Postgres: It provides extension interfaces and Foreign Data Wrappers (FDW), serving as an abstract framework for data management in the AI era.
The Change in Programming Style:
In many internet projects, the early stage requires agile iteration and quick launches, so MySQL is used. Later, if fast content retrieval is needed, ElasticSearch is added. When big data analysis is required, Hadoop is set up.
Switching to Postgres: If you need full-text search and hybrid search, you can use ParadeDB; if you need data analysis, you can use pg_duckdb or pg_clickhouse; for AI vector search, you can use pgvector.
Developers don’t need to integrate new specialized databases for new features; they just need to run CREATE EXTENSION. This “LEGO-like” programming experience makes Postgres the “Universal Glue” in the AI tech stack. Developers only need to know how to use AI to correctly convert natural language into Postgres SQL syntax to complete various complex data processing logic.

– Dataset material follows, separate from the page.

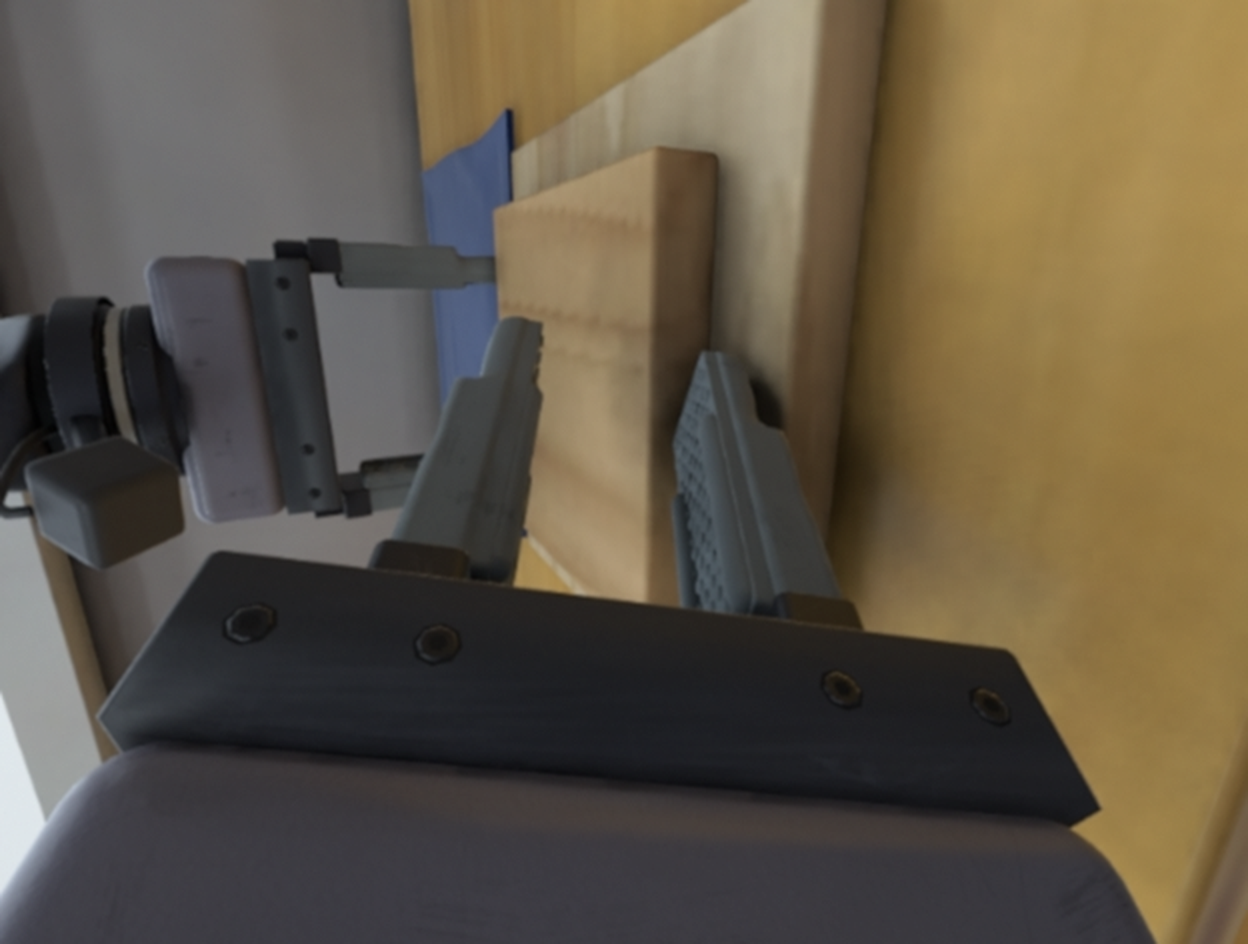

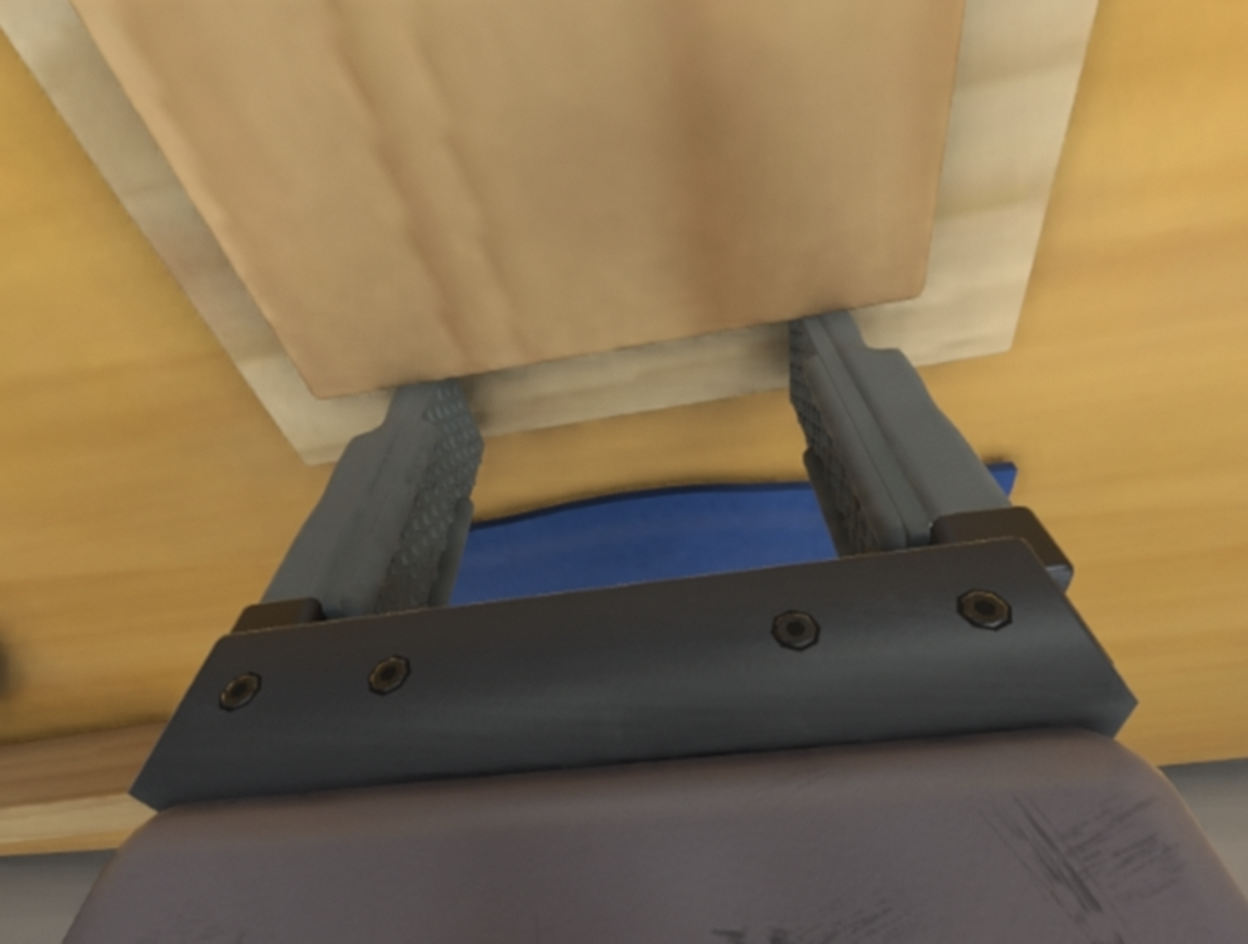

This unifies the SQL syntax for all data processing tools, eliminating the problems centered around MySQL such as “numerous SQL dialects,” “data silos,” and “complex operations.” Using AI to convert natural language into Postgres SQL syntax refactors all data processing logic, significantly boosting IT R&D productivity and upgrading the intelligent interaction experience of IT applications.
Summary Comparison Table
| Dimension | Internet Era (MySQL Paradigm) | AI Era (Postgres Paradigm) |
|---|---|---|
| Core Data | Structured Text / Numbers | Vectors, JSON, Unstructured Data |
| Logic Location | Java/Python App Layer handles logic | Logic pushed down to DB (Complex SQL/Stored Proc) |
| Code Generation | Hand-written SQL, kept simple | AI-generated Complex SQL / Stored Procedures |
| Query Mode | Exact PK Match (Where ID=1) |
Semantic Search + Hybrid Query |
| Data Management Style | Simple & Focused + Multiple specialized DBs | Feature-rich + Extensions for specialized processing |
| Dev Experience | Manual dev, requires specialized skills | AI-oriented natural language interaction, focus on business intent |
Conclusion
The reason Postgres has become the preferred choice in the AI era is that it is no longer just a “warehouse for storing data,” but has evolved into an “AI-oriented data processing platform.”
With the support of AI-assisted programming, Postgres’s complex features (such as stored procedures and complex queries) are no longer a burden for developers. Instead, they have become powerful weapons, perfectly adapting to the needs of AI applications for local data computation and multi-model data processing.